Aos poucos, discerne-se daquela miscigenação sonora o hino nacional vindo da banda lá no gramado. Abruptamente, o som muda-se para “1, 2, 3, 4, 5, 1000, queremos eleger o Presidente do Brasil. 1, 2, 3, 4, 5, 1000…”. O coro, que começou tímido, quase que com o medo paranoico da, ainda, ditadura, ganhou força, encorpou-se, tomou conta da arquibancada. Gritavam o norte, o sul, o leste, o oeste. No começo, 10 mil. Depois, 50 mil. No fim, 130 mil. O estádio gritou por democracia. Até hoje, ouço aquele coro.

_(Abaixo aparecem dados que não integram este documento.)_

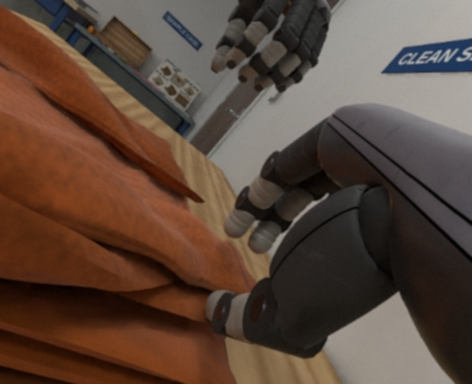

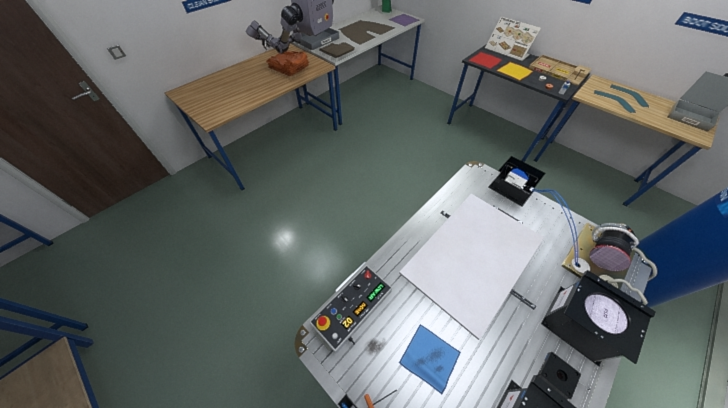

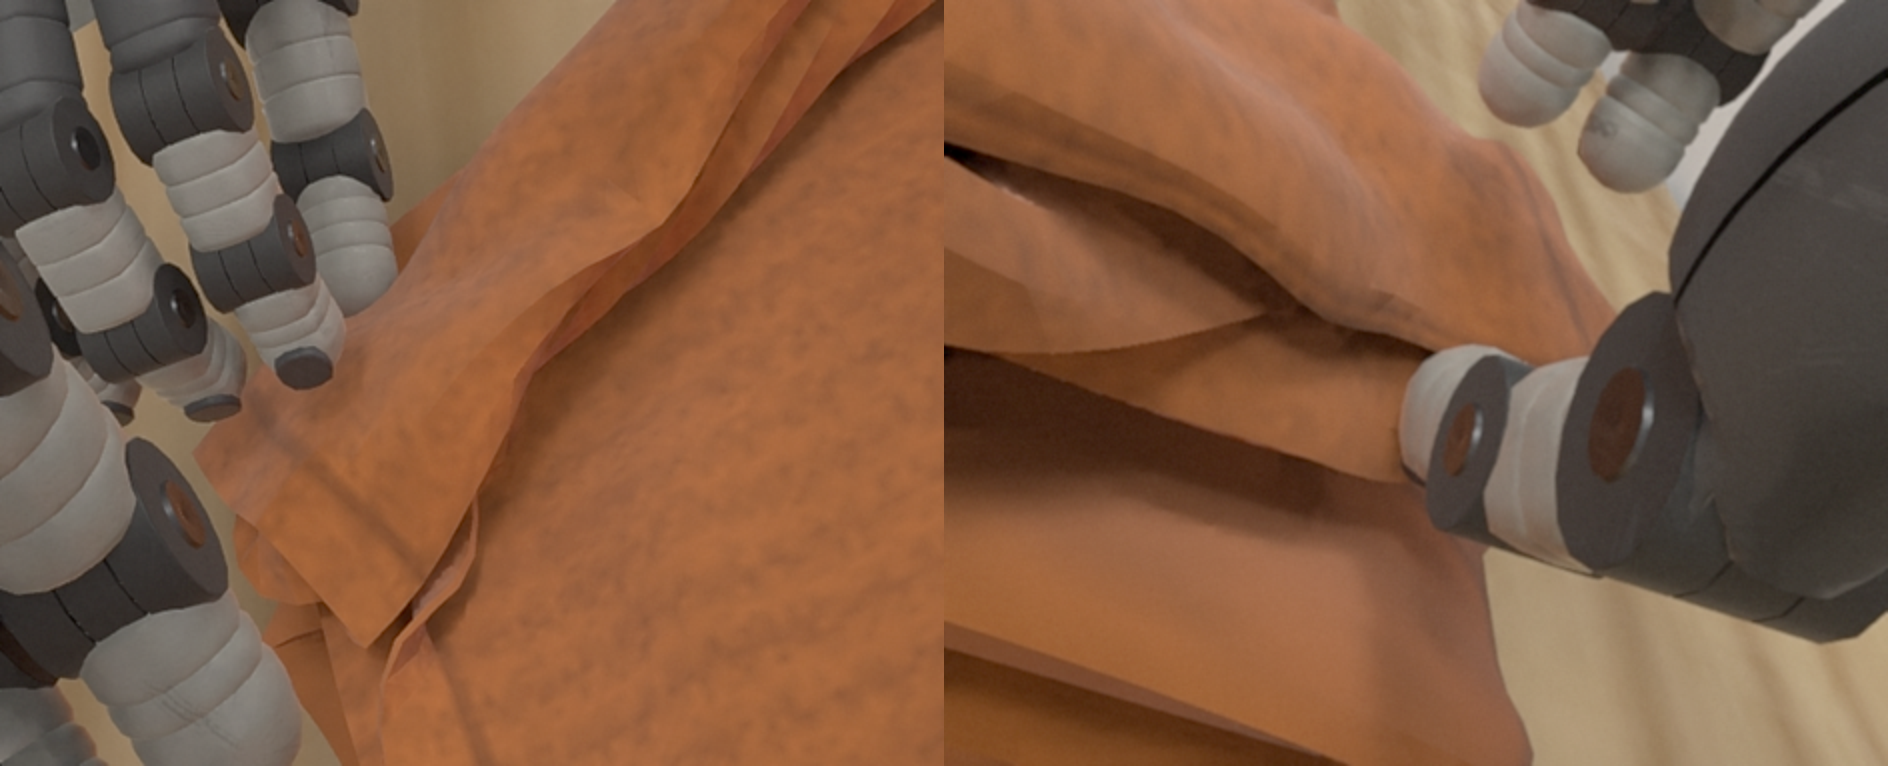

Começa o jogo, mas ainda estávamos cegos pelo pó-de-arroz. Deixamos de ver, pelo menos, 5 minutos. Uma brisa dissipou o talco e pudemos acompanhar os movimentos em campo. Admirava a sincronia da torcida com o movimento do time. Ao ser atacado, o coro de Nense era baixo, nervoso, apreensivo. Ao recuperar a bola, o grito crescia e ajudava a empurrar os jogadores. O som alternava. Os “uuuuuuuuuuuuus” das bolas perigosas foram poucos ao longo do jogo, mas uns dois ou três contra a meta de Roberto Costa, foram seguidos de um Nense ensurdecedor.

Além da memória desses dois ou três lances de perigo ao gol vascaíno, poucas outras coisas guardei do jogo jogado lá embaixo. No entanto, da coreografia das arquibancadas, dos coros, das músicas, dos movimentos, nunca esqueci. Apesar de coadjuvante, o torcedor faz o papel principal no espetáculo paralelo das arquibancadas. Olho no campo, olho na torcida. Às vezes, esquecia e ficava preciosos segundos contemplando aquela massa. Uma peça de teatro não ensaiada, mas perfeita.

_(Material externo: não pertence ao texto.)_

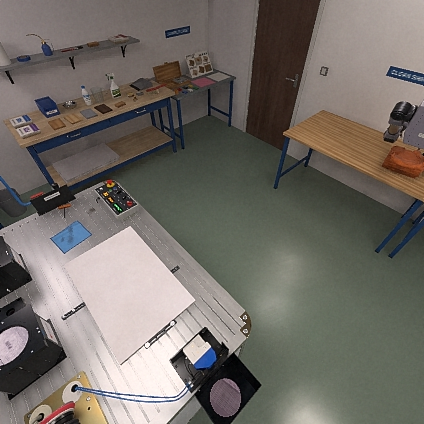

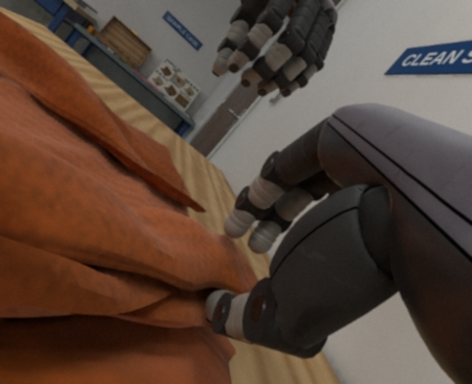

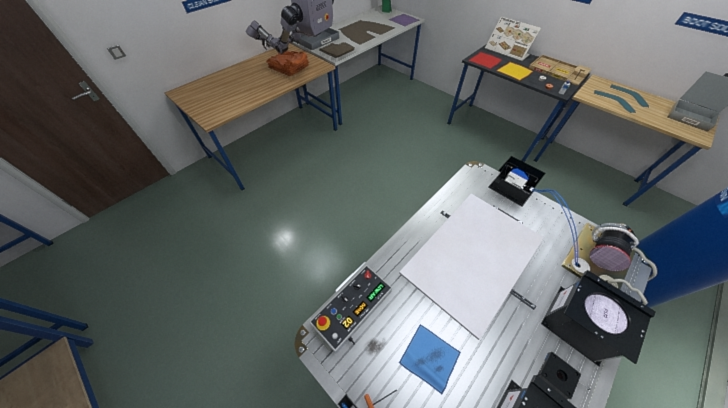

Já no fim do jogo, a torcida ensaiava os gritos de “é campeão”, principalmente, depois de um gol, incrivelmente, perdido por Assis. De repente, aos 40 do segundo tempo, tudo para: Arturzinho recebeu de Marcelo, entrou livre na área, pelo lado direito. Eu estava atrás do gol oposto ao de Paulo Vítor. O ex-tricolor avançou, bateu cruzado, o sangue congelou, a respiração parou. Ninguém tinha mais o coração funcionando. Nosso goleiro defendeu com os pés. Foi a primeira e única vez no jogo em que ouvimos alguma manifestação da torcida vascaína. O coração voltou a bater. E bateu mais forte.

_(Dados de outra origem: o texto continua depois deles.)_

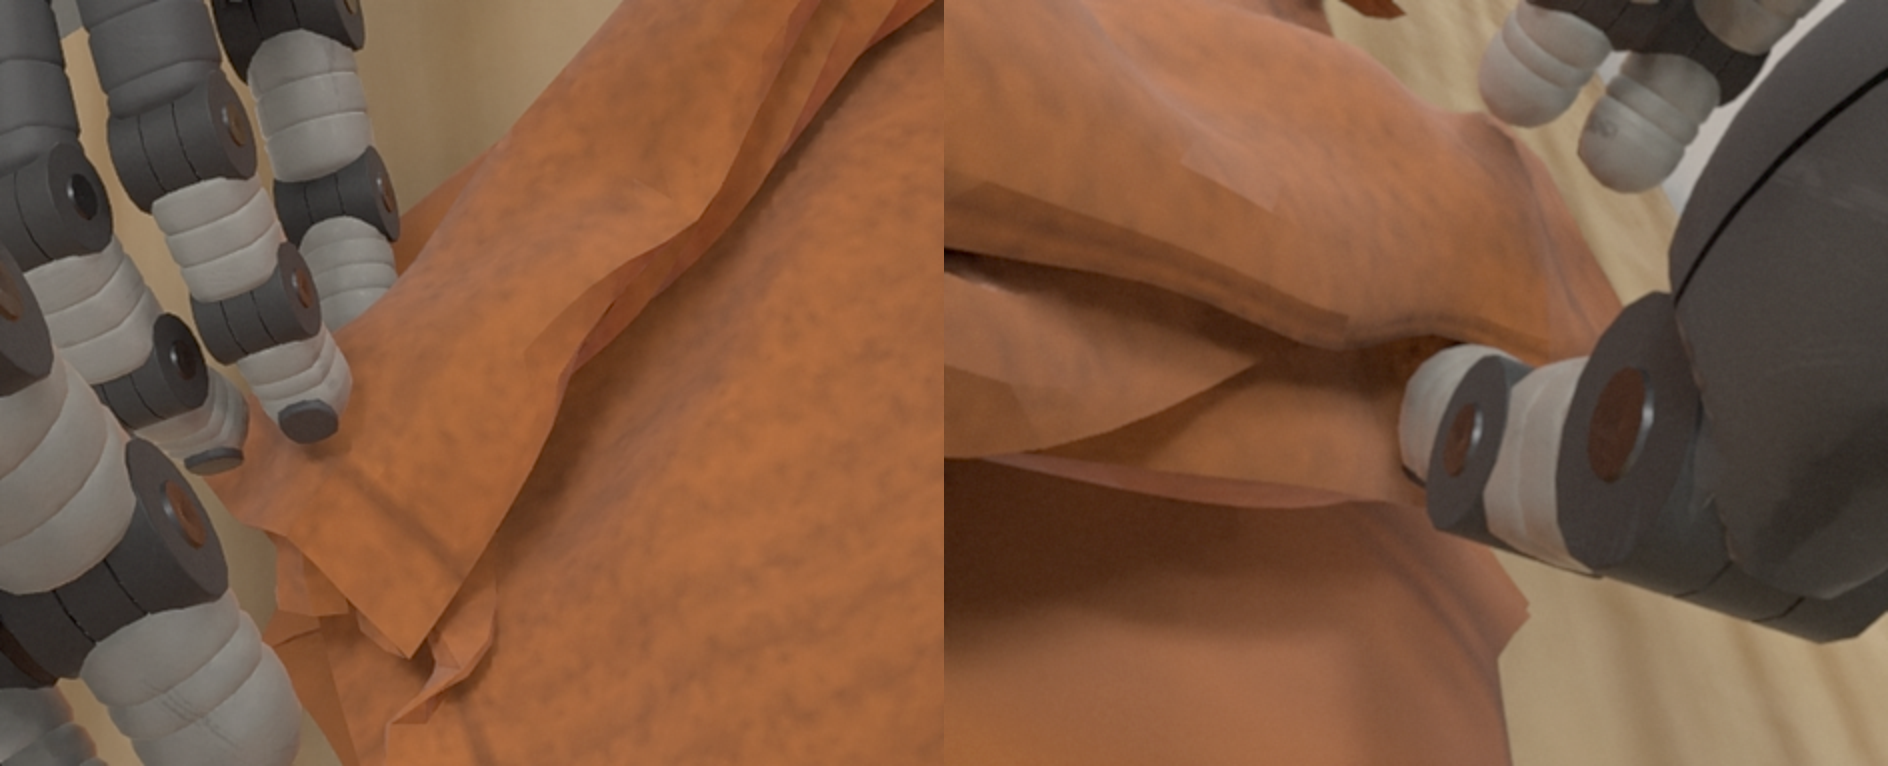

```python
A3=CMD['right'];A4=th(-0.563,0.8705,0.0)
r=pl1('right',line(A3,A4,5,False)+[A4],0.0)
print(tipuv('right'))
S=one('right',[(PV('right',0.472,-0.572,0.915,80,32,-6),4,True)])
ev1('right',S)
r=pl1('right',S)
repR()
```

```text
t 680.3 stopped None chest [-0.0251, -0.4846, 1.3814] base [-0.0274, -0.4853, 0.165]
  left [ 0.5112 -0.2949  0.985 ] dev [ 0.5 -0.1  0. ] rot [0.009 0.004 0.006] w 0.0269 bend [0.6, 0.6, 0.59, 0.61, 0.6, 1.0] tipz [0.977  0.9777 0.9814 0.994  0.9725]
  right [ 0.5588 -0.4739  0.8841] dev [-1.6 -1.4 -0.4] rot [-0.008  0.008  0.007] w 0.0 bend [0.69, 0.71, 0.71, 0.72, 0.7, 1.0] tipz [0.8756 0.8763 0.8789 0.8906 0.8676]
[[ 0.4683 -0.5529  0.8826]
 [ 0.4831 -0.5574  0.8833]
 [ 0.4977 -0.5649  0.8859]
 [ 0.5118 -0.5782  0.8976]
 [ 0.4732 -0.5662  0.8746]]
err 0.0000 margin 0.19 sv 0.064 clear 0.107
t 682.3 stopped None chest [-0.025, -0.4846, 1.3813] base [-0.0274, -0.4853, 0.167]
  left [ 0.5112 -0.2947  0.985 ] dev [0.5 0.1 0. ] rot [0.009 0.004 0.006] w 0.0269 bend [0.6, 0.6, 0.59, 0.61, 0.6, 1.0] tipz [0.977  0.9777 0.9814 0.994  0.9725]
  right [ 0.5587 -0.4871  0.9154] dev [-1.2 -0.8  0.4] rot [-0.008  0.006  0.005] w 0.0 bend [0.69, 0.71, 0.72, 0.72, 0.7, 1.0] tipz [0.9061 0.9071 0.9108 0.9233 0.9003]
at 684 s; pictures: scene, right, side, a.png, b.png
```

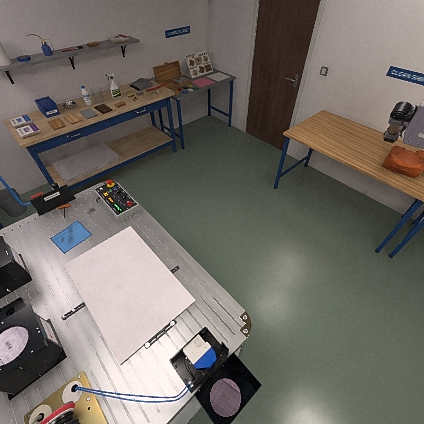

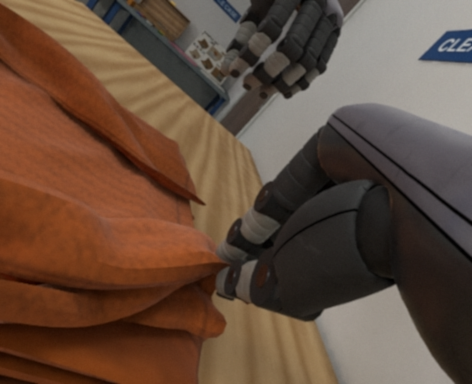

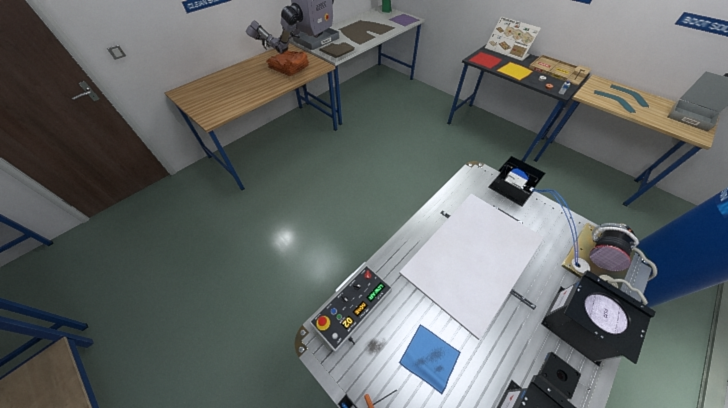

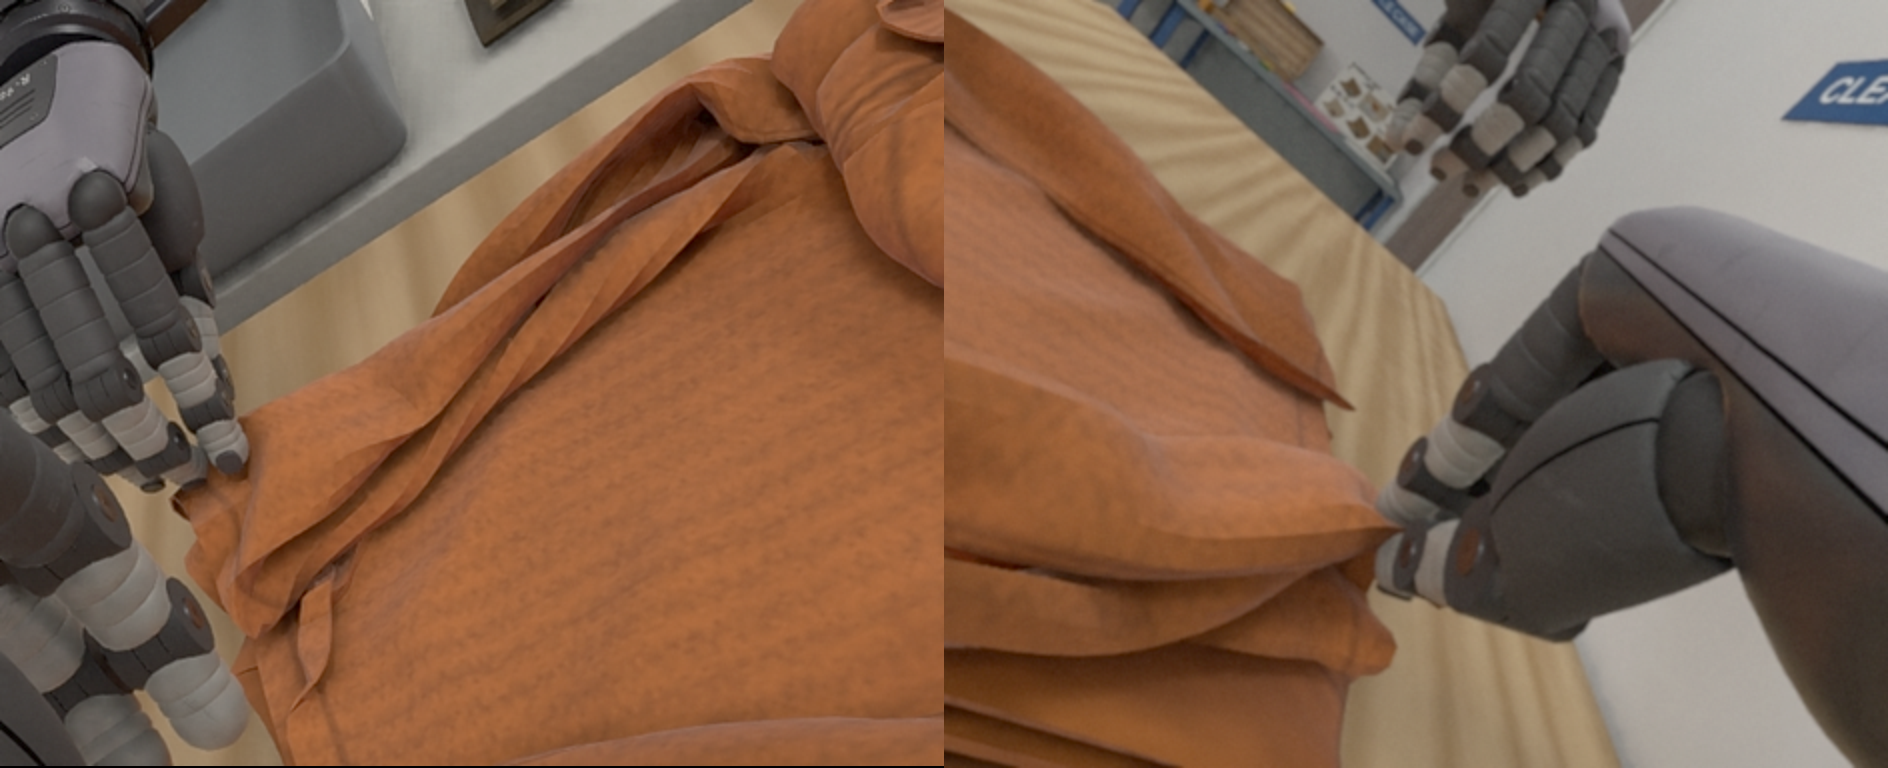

Dali em diante, a torcida tricolor não tinha mais dúvidas do título. Tudo era comemoração. Só quem já esteve lá, quem passou por essa e incontáveis outras experiências semelhantes, entende o porquê de todas essas lembranças. Essas emoções nunca mais saem de nós.

No próximo capítulo, o jogo.

Até lá.

Revisão: Rosa Jácome

Foto: www.flusocio.com.br

Capítulo 15: www.panoramatricolor.com/1984-xv-por-mauro-jacome/

4 Comments

  1. MUITO BOM MAURAO, PARABENS…. EU LEMBROATE HJ A PRIMEIRA Q FUI AO SERRA………

  2. Que emoção Jácome, sentíamos quando entrávamos ‘no maior do mundo’!

    A nossa torcida é um show à parte!

    Mais uma vez, parabéns pelos excelentes textos!!

    Saudações tetracampeãs!!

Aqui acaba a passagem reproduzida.